Hoogte kosten - algemeen (Swiss Life Belegspaarplan)
4.98.
De rechtbank zal in het navolgende ingaan op de verwijten die de Vereniging c.s. maakt over het ontbreken van wilsovereenstemming over de hoogte van concreet door haar genoemde kosten, te weten de overlijdensrisicopremie en de hoogte van de wijzigingskosten.
Hoogte kosten overlijdensrisicopremie (Swiss Life Belegspaarplan)
4.99.
De Vereniging c.s. stelt dat SRLEV hoge kosten voor de overlijdensrisicopremie inhield terwijl er geen wilsovereenstemming was over de hoogte daarvan. De handelwijze van SRLEV is te meer onjuist omdat in 2012 SRLEV bij [eiser 1] vrijwel de gehele inleg heeft gebruikt voor de premie overlijdensrisicoverzekering ad € 1.927,63 (en dit ook bij anderen gebeurd is). Deze premie is nog fors verder gestegen en het is dan ook misleidend dat SRLEV de premie als ‘laag’ heeft bestempeld in de Toelichting. De door dit onrechtmatig handelen van SRLEV geleden schade moet worden berekend op gelijke wijze als in de zaak Stichting Koersplan de weg Kwijt, aldus de Vereniging c.s.
SRLEV bestrijdt onrechtmatig te hebben gehandeld en voert aan dat de wijze van berekening van de overlijdensrisicopremie duidelijk kenbaar is uit de contractdocumentatie en verder in overeenstemming is met de geldende regelgeving.

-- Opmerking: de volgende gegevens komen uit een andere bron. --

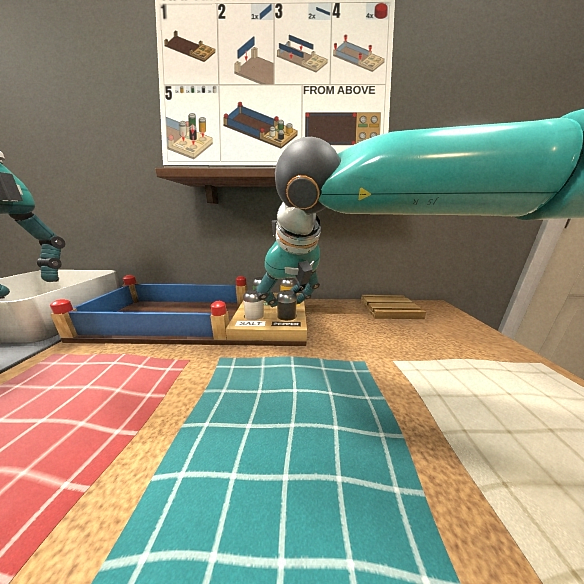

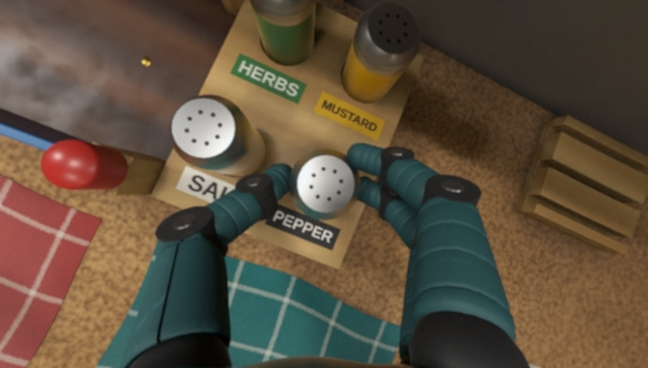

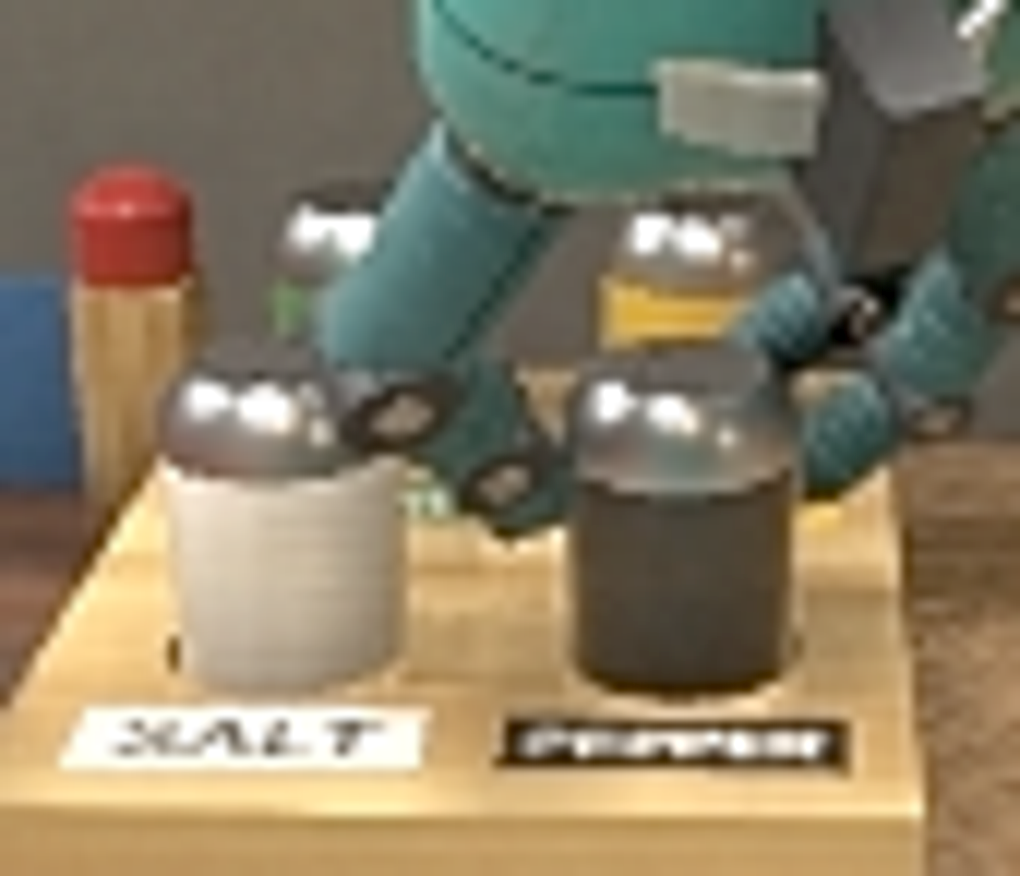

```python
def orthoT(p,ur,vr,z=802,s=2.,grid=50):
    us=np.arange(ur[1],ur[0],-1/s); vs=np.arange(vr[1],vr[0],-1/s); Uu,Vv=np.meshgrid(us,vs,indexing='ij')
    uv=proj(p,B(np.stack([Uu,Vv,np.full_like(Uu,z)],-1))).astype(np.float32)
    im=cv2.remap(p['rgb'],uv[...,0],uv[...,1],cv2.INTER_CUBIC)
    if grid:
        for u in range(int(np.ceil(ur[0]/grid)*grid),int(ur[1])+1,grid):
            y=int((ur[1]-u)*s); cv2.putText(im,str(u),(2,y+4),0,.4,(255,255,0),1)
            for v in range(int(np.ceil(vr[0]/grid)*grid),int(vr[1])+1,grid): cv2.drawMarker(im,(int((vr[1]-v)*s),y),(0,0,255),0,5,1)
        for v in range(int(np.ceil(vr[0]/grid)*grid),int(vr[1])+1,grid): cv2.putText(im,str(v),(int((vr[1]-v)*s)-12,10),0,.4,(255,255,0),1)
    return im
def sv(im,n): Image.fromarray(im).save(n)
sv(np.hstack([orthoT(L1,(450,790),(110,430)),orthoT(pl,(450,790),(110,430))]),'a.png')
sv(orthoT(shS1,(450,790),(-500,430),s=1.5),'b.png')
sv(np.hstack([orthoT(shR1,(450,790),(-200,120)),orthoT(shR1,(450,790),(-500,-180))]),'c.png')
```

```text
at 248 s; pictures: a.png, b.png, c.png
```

4.100. Anders dan de Vereniging c.s. tot uitgangspunt neemt, is niet vereist dat de exacte hoogte van de overlijdensrisicopremie wordt genoemd in de contractdocumentatie. Dit is bij een universal life product zoals het Swiss Life Belegspaarplan ook niet mogelijk (bij een vast verzekerd bedrag bij overlijden) omdat de hoogte van de overlijdensrisicopremie afhankelijk is van de hoogte van de opgebouwde waarde aan beleggingen (en de leeftijd van de consument). Uit artikel 2 lid 2 sub h Riav 1994 en 1998 volgt niet dat dit niet is toegestaan. Wel moet de wijze van berekening van deze premie in alle gevallen voldoende duidelijk blijken uit de contractdocumentatie en dat is het geval. Dit blijkt immers uit artikel 4.5 van de Toelichting en vanaf 1999 blijkt dit uit de door SRLEV bij conclusie van dupliek in punt 233 tot en met 237 genoemde contractdocumentatie. Voor zover de Vereniging c.s. in dit verband wil betogen dat de prijs voor het product behoort tot de essentialia en dus niet in algemene voorwaarden kan worden bepaald, faalt dit. Het is rechtens toegestaan de berekeningswijze van de overlijdensrisicopremie in de algemene voorwaarden uit te werken. Voor de rechtbank volgt uit genoemde contractdocumentatie dat de consument redelijkerwijs moest begrijpen dat de hoogte van de overlijdensrisicopremie afhankelijk was van enerzijds leeftijd en anderzijds het verschil tussen het verzekerd bedrag en de opgebouwde waarde, zodat de hoogte van deze premie jaarlijks steeds wisselde en dat over deze wijze van berekening van de overlijdensrisicopremie wilsovereenstemming is bereikt. Van een leemte in de overeenkomst is dan ook geen sprake. Dat aan overlijdensrisicopremie hoge bedragen zijn ingehouden, levert geen onrechtmatig handelen of wanprestatie van SRLEV op, maar vloeit voort uit de bijzondere kenmerken van de producten zoals overeengekomen en de marktontwikkelingen. Het enkele gebruik van het woord ‘laag’ in de Toelichting is onvoldoende om tot een ander oordeel te leiden.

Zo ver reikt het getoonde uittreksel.